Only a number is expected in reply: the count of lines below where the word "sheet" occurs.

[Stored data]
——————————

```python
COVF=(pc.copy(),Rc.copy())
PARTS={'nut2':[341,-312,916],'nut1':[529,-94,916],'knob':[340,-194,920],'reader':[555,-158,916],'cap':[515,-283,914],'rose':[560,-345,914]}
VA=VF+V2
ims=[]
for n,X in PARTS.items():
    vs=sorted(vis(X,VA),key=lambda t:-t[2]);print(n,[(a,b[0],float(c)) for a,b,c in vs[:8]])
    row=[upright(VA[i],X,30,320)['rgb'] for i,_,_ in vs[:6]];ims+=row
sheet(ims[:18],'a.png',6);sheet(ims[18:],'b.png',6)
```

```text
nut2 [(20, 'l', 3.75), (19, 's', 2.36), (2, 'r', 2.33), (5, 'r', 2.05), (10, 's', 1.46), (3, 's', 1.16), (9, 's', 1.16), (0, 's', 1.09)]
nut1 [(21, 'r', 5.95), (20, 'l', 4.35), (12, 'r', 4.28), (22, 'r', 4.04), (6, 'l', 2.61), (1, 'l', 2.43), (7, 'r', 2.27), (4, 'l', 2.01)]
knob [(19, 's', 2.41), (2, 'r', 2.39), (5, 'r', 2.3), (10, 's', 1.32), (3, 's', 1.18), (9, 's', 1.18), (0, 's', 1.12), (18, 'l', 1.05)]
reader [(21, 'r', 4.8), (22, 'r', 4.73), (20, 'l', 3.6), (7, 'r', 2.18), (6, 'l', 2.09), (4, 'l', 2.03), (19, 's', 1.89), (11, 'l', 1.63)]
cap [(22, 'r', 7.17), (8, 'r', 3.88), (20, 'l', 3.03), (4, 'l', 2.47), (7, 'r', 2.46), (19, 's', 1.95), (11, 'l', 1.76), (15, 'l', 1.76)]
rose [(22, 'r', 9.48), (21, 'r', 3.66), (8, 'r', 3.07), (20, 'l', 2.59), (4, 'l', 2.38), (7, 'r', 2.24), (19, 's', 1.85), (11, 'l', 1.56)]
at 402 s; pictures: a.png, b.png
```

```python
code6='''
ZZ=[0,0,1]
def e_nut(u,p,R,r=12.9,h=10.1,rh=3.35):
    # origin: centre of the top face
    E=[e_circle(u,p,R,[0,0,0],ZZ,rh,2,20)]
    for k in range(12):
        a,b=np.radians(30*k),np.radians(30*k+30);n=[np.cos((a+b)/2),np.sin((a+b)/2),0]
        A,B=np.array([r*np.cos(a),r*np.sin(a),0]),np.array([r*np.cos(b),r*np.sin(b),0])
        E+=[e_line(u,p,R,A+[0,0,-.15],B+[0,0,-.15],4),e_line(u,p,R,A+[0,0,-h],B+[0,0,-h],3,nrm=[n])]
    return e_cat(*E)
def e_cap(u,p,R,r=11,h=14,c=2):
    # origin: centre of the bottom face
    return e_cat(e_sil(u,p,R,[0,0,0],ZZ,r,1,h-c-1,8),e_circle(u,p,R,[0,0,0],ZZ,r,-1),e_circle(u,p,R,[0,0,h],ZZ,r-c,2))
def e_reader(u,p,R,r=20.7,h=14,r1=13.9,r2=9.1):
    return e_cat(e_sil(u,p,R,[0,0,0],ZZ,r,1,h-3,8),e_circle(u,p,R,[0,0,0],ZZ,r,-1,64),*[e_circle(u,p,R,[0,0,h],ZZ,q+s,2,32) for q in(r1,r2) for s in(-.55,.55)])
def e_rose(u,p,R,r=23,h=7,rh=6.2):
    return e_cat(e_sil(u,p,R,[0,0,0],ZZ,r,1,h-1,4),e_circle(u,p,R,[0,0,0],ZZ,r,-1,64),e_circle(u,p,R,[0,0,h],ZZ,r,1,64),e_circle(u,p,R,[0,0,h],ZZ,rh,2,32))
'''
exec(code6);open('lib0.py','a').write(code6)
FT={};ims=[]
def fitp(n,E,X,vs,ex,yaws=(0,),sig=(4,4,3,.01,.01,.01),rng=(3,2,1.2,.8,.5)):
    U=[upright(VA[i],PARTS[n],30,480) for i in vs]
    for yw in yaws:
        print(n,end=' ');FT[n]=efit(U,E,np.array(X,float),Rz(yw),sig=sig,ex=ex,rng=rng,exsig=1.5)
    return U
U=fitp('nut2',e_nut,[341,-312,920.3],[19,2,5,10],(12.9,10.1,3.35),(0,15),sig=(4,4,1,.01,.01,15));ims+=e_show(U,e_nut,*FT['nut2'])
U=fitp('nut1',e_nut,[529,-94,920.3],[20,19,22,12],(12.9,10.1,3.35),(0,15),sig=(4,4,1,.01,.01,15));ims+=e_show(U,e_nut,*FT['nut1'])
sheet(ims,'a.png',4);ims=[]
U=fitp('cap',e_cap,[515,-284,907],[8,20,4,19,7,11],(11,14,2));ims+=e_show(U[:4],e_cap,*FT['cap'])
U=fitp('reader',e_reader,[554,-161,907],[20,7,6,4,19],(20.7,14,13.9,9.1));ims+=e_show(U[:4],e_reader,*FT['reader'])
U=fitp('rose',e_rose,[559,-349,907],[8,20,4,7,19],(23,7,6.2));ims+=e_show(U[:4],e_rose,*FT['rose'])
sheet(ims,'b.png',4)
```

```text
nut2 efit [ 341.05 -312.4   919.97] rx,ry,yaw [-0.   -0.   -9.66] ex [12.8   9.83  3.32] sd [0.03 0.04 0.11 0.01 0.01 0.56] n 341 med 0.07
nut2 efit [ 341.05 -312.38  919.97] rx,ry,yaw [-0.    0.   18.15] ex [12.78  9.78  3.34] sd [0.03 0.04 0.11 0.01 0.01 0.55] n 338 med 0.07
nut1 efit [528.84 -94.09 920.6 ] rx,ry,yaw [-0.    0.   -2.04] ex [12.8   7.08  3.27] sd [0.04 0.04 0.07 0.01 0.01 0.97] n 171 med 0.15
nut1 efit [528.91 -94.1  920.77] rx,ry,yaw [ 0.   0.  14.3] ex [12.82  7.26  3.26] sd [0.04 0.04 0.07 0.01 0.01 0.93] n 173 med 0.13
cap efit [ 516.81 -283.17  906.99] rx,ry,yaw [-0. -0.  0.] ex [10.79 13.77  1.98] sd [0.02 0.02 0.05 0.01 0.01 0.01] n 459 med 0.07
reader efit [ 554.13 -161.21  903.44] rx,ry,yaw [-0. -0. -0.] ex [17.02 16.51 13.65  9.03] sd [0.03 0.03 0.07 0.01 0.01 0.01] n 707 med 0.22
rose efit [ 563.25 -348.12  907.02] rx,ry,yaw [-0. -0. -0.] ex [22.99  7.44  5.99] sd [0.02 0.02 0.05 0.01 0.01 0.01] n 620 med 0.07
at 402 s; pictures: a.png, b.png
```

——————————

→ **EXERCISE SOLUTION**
3